O jogador dizia que não cantava o hino propositalmente, porque não sentia o mesmo que seus companheiros. Porém, tudo mudou naquela sexta. A imagem de Messi enfim "se sentindo argentino" rodou o mundo e fez os torcedores albicelestes sonharem com o craque repetindo pela seleção o nível de suas atuações pelo Barcelona.

E depois de tantas decepções pela Argentina e um histórico complicado no Maracanã, o ano de 2021 reservou a Messi sua redenção no palco do maior trauma de sua carreira até então. Programada para acontecer na Argentina e na Colômbia, a Copa América 2021 precisou mudar de palco por conta do surto de Covid que tomou os países. Assim, o Brasil se ofereceu para sediar o torneio, que não teve público, com exceção da final, que contou com alguns poucos convidados das entidades e patrocinadoras oficiais.

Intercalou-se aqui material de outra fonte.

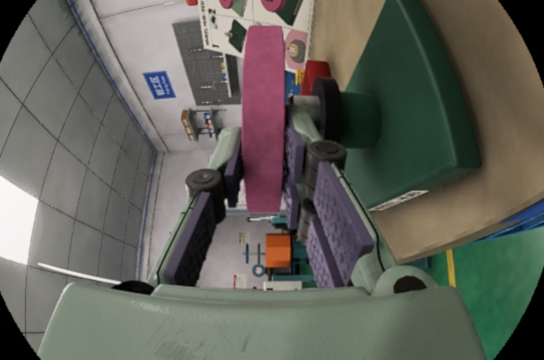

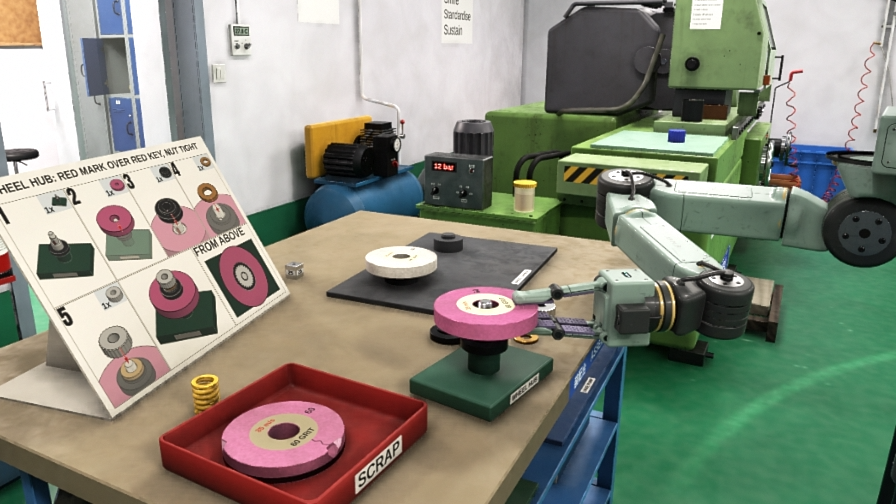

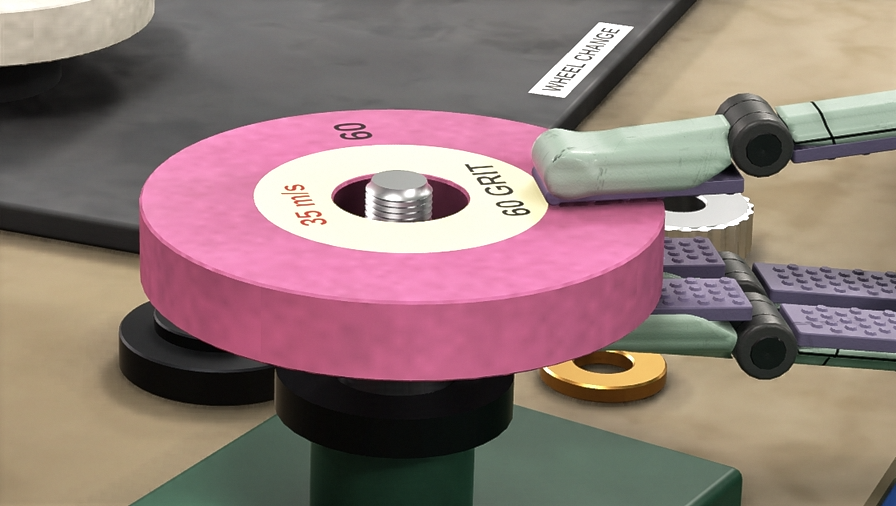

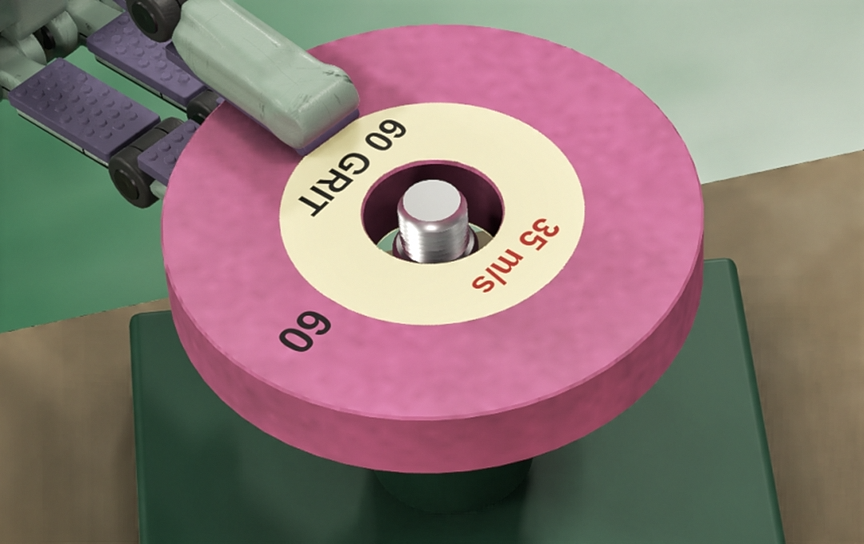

Quis o destino que o palco da 'Tragédia de Messi' fosse também o primeiro passo rumo a sua maior glória. Na noite daquele sábado, 10/07, Neymar teve uma atuação de gala, mas não foi o bastante para impedir a vitória argentina. Com gol de Ángel Di María, a Argentina saiu de uma fila de 28 anos sem títulos, dando a Lionel Messiseu primeiro título oficial com sua Seleção. Mais do que isso, em meio a momentos conturbados, foi nesta Copa América que a Argentina se encaixou e passou a jogar por Messi. Adotando esse estilo de jogo que priorizava as características de jogo do craque, eles conquistaram também a Copa dos Campeões 2022, contra a Itália, e rumaram para a conquista do tricampeonato Mundial na Copa do Mundo FIFA 2022, no Qatar.

Agora, diferentemente das outras vezes, Messi retorna ao Maracanã mais argentino do que nunca. Ele deixou de lado aquele jeito caladão e está impetuoso. O camisa 10 agora briga, provoca e debocha, enquanto inferniza as zagas adversárias com seus dribles, lançamentos e arrancadas. Campeão de tudo e querendo derrubar esse tabu de nunca ter marcado um gol oficial contra a Seleção Brasileira, Messi vem ao Maior do Mundo como o maior Bicho-Papão do século XXI. Se esse jogo será ou não sua 'Last Dance' no Brasil, só o tempo dirá. Fato é que um estádio com tamanha vocação à grandeza se prepara para escrever mais um capítulo belíssimo da maior rivalidade do planeta.